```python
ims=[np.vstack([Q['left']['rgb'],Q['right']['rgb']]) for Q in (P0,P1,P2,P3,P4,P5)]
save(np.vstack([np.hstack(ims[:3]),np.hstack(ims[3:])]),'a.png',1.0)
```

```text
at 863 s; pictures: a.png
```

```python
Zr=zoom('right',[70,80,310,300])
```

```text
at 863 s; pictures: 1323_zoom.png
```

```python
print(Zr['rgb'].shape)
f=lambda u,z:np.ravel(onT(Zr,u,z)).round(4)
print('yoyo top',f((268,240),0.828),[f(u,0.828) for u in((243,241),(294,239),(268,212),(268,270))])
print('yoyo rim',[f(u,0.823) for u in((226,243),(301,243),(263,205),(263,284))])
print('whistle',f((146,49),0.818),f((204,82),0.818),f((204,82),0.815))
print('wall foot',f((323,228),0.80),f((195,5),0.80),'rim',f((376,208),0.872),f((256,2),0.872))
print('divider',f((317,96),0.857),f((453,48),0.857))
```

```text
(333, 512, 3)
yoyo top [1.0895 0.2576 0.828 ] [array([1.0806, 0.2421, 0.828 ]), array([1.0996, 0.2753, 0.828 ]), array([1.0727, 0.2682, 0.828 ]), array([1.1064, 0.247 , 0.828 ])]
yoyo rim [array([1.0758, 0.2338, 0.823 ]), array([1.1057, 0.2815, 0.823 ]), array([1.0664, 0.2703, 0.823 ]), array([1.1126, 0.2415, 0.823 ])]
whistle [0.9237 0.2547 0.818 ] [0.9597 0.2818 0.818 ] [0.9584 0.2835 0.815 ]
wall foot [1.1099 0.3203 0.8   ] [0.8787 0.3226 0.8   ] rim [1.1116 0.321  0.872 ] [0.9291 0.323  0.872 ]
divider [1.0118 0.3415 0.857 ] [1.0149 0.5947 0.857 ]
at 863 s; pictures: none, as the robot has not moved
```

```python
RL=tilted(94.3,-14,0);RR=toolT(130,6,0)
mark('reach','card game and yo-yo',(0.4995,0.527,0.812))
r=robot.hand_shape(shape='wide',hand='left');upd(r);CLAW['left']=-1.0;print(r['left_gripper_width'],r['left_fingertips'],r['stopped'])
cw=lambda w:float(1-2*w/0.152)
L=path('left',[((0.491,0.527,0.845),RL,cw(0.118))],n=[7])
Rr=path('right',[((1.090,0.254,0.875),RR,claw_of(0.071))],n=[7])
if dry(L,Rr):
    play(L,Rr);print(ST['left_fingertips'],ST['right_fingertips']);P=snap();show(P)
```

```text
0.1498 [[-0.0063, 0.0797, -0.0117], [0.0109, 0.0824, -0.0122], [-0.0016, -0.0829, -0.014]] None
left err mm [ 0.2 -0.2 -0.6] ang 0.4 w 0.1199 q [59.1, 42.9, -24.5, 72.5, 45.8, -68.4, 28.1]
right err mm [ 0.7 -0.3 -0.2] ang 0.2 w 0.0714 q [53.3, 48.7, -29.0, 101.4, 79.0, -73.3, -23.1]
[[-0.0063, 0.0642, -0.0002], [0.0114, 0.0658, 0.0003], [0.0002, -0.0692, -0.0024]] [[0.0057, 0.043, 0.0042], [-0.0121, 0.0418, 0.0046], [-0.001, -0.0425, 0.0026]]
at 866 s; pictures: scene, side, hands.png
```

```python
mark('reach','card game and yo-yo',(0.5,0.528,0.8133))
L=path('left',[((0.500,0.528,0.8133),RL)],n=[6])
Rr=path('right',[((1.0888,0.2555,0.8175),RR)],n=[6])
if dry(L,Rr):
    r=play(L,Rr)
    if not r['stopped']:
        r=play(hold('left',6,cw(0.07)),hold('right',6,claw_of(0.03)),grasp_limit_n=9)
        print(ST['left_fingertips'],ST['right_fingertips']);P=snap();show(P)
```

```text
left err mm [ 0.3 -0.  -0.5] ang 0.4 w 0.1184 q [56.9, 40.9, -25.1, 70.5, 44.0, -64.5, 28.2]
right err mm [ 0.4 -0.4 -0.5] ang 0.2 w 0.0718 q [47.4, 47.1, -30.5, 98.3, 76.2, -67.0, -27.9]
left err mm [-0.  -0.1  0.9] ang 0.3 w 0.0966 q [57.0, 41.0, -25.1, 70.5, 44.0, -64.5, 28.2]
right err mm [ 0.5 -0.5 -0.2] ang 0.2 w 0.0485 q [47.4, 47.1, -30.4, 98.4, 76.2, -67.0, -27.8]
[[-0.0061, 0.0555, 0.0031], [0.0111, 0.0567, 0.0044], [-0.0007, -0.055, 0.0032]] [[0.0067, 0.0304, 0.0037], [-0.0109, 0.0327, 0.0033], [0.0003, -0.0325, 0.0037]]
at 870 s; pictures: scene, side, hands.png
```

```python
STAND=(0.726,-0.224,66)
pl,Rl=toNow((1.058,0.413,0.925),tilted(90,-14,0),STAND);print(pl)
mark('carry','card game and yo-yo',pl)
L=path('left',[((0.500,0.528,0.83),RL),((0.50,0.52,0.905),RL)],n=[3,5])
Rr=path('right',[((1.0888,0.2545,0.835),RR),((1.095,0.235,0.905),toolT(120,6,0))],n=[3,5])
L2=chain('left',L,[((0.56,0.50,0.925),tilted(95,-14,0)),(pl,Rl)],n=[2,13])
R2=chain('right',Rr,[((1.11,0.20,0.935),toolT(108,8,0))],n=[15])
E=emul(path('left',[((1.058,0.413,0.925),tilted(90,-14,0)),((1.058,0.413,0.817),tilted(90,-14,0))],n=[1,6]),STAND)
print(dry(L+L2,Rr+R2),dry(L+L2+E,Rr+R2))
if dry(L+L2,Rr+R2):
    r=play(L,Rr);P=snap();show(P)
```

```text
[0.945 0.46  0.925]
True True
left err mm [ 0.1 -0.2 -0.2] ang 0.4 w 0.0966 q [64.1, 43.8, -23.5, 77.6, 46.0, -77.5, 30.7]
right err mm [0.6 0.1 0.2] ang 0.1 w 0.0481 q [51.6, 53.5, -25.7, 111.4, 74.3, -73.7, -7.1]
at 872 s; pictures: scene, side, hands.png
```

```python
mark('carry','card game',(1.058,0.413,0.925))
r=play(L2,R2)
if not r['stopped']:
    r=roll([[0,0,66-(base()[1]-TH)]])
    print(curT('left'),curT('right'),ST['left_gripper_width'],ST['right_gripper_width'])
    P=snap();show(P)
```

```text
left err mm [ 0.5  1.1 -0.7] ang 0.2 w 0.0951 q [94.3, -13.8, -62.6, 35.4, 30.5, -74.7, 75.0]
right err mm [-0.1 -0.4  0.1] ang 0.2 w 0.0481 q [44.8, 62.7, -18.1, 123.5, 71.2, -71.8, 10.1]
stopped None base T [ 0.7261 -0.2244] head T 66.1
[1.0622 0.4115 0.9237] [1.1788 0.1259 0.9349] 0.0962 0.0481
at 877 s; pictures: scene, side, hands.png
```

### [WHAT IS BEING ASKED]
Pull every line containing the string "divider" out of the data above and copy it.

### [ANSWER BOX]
print('divider',f((317,96),0.857),f((453,48),0.857))
divider [1.0118 0.3415 0.857 ] [1.0149 0.5947 0.857 ]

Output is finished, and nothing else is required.